No me imagino que nos deparara el destino a cada uno de nosotros si el mundo sigue por el mismo camino que va, donde cada ser humano solo busca corromperse hasta el fin llenándose de cinismo y corrupción.
El poder es como una magia capaz de doblegar al más fuerte pero al mismo tiempo puede convertir en el mejor guerrero al más débil. Lamentablemente en las últimas décadas han surgido personas que utilizan el poder para destruir conciencias y callar opiniones; estos son los peores hombres a los cuales denomino secuestradores de almas.
Por otra parte el famoso dinero que se ha convertido para nosotros en el único medio para subsistir pero también en ese preciado tesoro capaz de destruir sueños, separar familias y obligar a algunos a disfrutar de la miseria humana para su beneficio; Ese bendito y maldito dinero que nos obliga a ser quienes no somos para lograr un fin común: “Existir solo si tienes conque”.
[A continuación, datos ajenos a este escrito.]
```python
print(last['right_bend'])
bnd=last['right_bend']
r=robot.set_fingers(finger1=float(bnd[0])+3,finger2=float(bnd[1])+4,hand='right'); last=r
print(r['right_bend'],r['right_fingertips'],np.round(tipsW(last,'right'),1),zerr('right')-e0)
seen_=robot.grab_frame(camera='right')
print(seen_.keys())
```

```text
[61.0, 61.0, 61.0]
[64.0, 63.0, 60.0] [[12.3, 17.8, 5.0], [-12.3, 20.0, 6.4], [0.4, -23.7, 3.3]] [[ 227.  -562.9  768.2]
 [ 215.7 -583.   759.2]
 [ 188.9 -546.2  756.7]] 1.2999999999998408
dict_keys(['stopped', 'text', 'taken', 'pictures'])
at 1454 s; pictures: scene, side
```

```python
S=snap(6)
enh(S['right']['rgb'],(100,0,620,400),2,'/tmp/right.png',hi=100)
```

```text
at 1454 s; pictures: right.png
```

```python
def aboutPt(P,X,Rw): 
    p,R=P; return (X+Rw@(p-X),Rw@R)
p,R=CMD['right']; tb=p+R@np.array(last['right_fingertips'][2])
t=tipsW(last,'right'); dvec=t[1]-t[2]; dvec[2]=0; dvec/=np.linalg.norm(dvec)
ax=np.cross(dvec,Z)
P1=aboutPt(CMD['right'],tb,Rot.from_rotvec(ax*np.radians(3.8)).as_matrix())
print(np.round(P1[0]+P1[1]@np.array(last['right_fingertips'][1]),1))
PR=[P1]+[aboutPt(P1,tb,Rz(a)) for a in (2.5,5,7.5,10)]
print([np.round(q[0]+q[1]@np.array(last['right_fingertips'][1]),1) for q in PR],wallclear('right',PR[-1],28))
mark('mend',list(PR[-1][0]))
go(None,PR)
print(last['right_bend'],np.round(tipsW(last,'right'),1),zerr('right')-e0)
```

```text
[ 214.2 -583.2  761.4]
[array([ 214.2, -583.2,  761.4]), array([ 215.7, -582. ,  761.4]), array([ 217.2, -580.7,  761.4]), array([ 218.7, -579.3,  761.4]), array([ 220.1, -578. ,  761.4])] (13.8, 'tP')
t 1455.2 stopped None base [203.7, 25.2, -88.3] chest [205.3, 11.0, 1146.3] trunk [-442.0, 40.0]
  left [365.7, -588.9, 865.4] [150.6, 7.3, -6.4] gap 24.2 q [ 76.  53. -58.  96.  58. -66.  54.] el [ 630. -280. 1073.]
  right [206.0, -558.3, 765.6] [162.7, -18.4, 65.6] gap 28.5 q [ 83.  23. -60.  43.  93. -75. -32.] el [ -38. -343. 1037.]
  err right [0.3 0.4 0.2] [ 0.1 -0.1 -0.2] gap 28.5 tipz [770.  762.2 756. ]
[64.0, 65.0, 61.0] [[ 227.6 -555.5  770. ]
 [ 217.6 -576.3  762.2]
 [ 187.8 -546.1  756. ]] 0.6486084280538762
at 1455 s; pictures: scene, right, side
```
Por último expongo al sexo como ese don que nos dio la naturaleza para trascender que irreparablemente lo hemos convertido en la droga legal más común de la historia capaz de desenfrenar ese dolor perpetuo que solo se gesta antes las puertas de una traición.
Entonces nos preguntamos; ¿Sera que algún día podremos controlar estos aguijones de la mente?, En realidad espero que si porque cada día veo en la calle mas traición, mas corrupción, mas desprecio hacia el ser humano, mas humillaciones por no tener lo suficiente y mas vejaciones a las visiones de nuestro corazón. Todo esto se conjuga formando por ejemplo esa mirada de desprecio dirigida hacia un niño hambriento pidiendo dinero en un semáforo o simplemente nos lleve a pensar que ese mismo niño es un error de la creación que perturba el efímero equilibrio de la vida.
Pobre e insignificante hombre que no perciba que ese niño es dios en su forma más pura y humilde el cual no necesita de poder, dinero o sexo para ser feliz; solo requiere de esa magia divina a la cual irónicamente denominamos amor.